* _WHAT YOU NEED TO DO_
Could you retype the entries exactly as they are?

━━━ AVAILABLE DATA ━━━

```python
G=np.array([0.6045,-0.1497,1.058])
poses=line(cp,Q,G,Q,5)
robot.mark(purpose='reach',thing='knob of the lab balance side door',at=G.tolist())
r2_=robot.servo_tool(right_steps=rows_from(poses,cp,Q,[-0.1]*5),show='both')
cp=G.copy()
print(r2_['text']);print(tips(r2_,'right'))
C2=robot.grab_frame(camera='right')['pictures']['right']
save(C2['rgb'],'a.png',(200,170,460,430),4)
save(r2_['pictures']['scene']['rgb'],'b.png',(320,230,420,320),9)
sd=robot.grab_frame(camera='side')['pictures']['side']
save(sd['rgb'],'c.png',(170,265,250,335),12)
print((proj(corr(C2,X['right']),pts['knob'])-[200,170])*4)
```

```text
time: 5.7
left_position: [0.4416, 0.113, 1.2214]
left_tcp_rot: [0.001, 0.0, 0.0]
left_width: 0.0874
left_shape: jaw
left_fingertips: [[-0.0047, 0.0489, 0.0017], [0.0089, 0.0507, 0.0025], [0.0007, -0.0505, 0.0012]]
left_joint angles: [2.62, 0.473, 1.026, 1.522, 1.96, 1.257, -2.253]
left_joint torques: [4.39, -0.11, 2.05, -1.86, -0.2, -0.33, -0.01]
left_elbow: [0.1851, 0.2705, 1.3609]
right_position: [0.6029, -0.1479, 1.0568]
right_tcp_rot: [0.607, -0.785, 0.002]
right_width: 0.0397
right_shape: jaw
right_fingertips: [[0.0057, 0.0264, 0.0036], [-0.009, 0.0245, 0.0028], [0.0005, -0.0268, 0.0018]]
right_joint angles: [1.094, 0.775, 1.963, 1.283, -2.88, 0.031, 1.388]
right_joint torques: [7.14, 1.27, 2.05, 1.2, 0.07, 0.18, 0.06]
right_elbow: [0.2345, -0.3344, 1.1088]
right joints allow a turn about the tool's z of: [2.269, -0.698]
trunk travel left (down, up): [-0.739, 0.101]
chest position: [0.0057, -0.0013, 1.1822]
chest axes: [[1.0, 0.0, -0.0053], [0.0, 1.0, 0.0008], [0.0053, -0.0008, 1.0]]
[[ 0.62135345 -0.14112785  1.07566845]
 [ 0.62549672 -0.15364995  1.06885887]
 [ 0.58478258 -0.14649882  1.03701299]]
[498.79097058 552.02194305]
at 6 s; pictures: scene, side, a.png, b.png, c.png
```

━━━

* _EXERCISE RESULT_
```python
G=np.array([0.6045,-0.1497,1.058])
poses=line(cp,Q,G,Q,5)
robot.mark(purpose='reach',thing='knob of the lab balance side door',at=G.tolist())
r2_=robot.servo_tool(right_steps=rows_from(poses,cp,Q,[-0.1]*5),show='both')
cp=G.copy()
print(r2_['text']);print(tips(r2_,'right'))
C2=robot.grab_frame(camera='right')['pictures']['right']
save(C2['rgb'],'a.png',(200,170,460,430),4)
save(r2_['pictures']['scene']['rgb'],'b.png',(320,230,420,320),9)
sd=robot.grab_frame(camera='side')['pictures']['side']
save(sd['rgb'],'c.png',(170,265,250,335),12)
print((proj(corr(C2,X['right']),pts['knob'])-[200,170])*4)
```

```text
time: 5.7
left_position: [0.4416, 0.113, 1.2214]
left_tcp_rot: [0.001, 0.0, 0.0]
left_width: 0.0874
left_shape: jaw
left_fingertips: [[-0.0047, 0.0489, 0.0017], [0.0089, 0.0507, 0.0025], [0.0007, -0.0505, 0.0012]]
left_joint angles: [2.62, 0.473, 1.026, 1.522, 1.96, 1.257, -2.253]
left_joint torques: [4.39, -0.11, 2.05, -1.86, -0.2, -0.33, -0.01]
left_elbow: [0.1851, 0.2705, 1.3609]
right_position: [0.6029, -0.1479, 1.0568]
right_tcp_rot: [0.607, -0.785, 0.002]
right_width: 0.0397
right_shape: jaw
right_fingertips: [[0.0057, 0.0264, 0.0036], [-0.009, 0.0245, 0.0028], [0.0005, -0.0268, 0.0018]]
right_joint angles: [1.094, 0.775, 1.963, 1.283, -2.88, 0.031, 1.388]
right_joint torques: [7.14, 1.27, 2.05, 1.2, 0.07, 0.18, 0.06]
right_elbow: [0.2345, -0.3344, 1.1088]
right joints allow a turn about the tool's z of: [2.269, -0.698]
trunk travel left (down, up): [-0.739, 0.101]
chest position: [0.0057, -0.0013, 1.1822]
chest axes: [[1.0, 0.0, -0.0053], [0.0, 1.0, 0.0008], [0.0053, -0.0008, 1.0]]
[[ 0.62135345 -0.14112785  1.07566845]
 [ 0.62549672 -0.15364995  1.06885887]
 [ 0.58478258 -0.14649882  1.03701299]]
[498.79097058 552.02194305]
at 6 s; pictures: scene, side, a.png, b.png, c.png
```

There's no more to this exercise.